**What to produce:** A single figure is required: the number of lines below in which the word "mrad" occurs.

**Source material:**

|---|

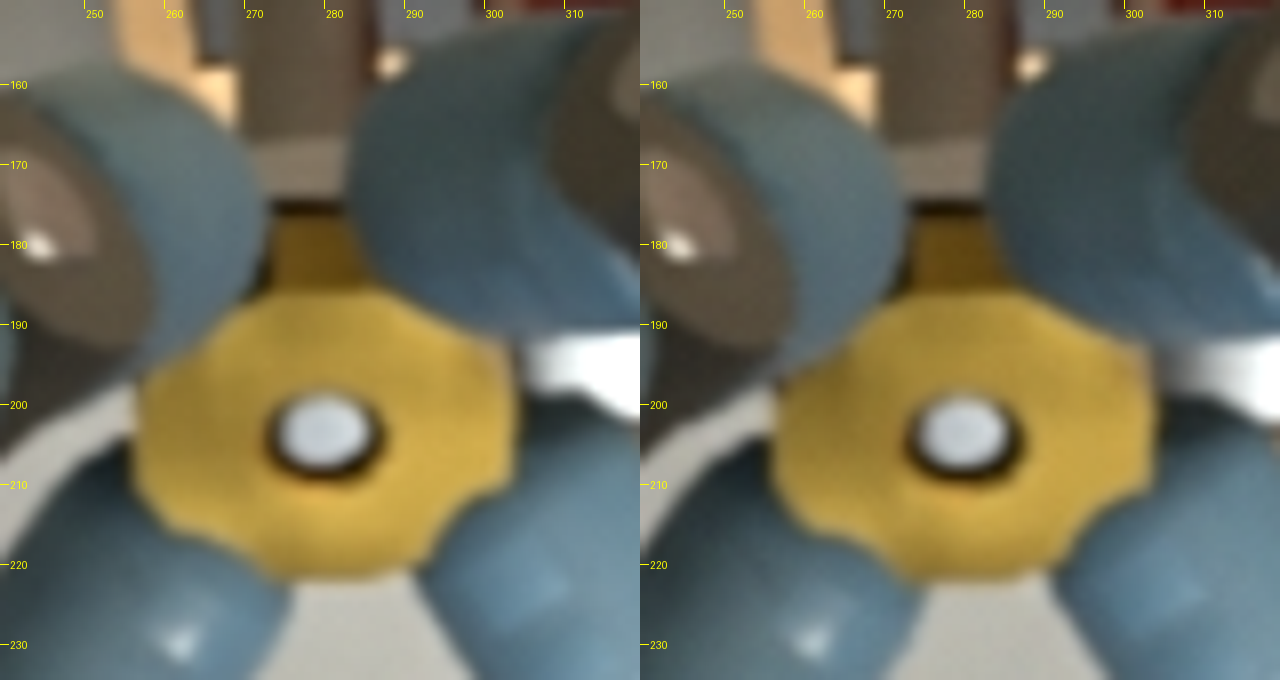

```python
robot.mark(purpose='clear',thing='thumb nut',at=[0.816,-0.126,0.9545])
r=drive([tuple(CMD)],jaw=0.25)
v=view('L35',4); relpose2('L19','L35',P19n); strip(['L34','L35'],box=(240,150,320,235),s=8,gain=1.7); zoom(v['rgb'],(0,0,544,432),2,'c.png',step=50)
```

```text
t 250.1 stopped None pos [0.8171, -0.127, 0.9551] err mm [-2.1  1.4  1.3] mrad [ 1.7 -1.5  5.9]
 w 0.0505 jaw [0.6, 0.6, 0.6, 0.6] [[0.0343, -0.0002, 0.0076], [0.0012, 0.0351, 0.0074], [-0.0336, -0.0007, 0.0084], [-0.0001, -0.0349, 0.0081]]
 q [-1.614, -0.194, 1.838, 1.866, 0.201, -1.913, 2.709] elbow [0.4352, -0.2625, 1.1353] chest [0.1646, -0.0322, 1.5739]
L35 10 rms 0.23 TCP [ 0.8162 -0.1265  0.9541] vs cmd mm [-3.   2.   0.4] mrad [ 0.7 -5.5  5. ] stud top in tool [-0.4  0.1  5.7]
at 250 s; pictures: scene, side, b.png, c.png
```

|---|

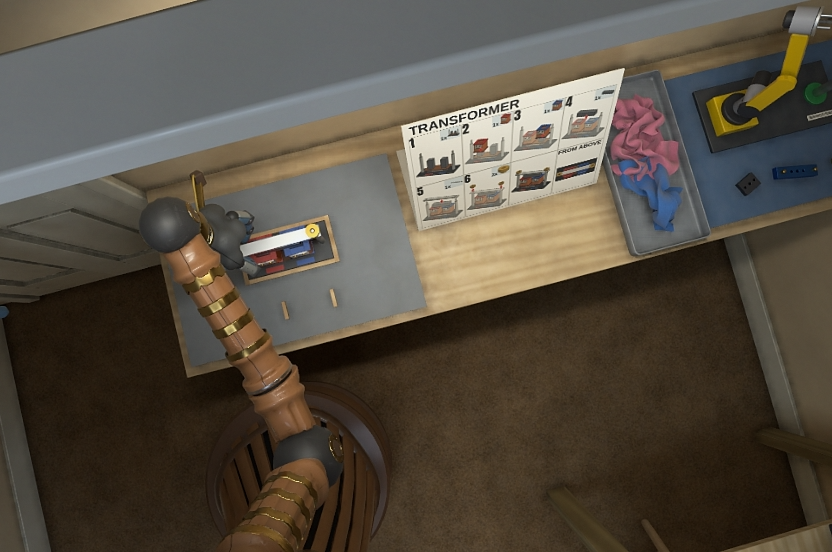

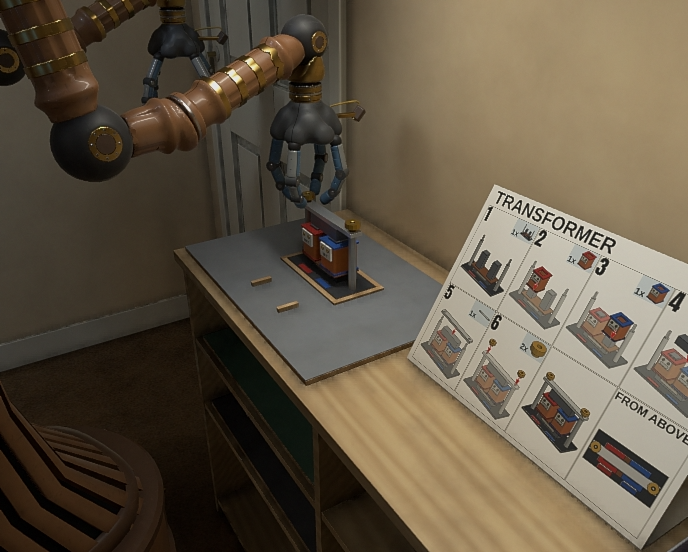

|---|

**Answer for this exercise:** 2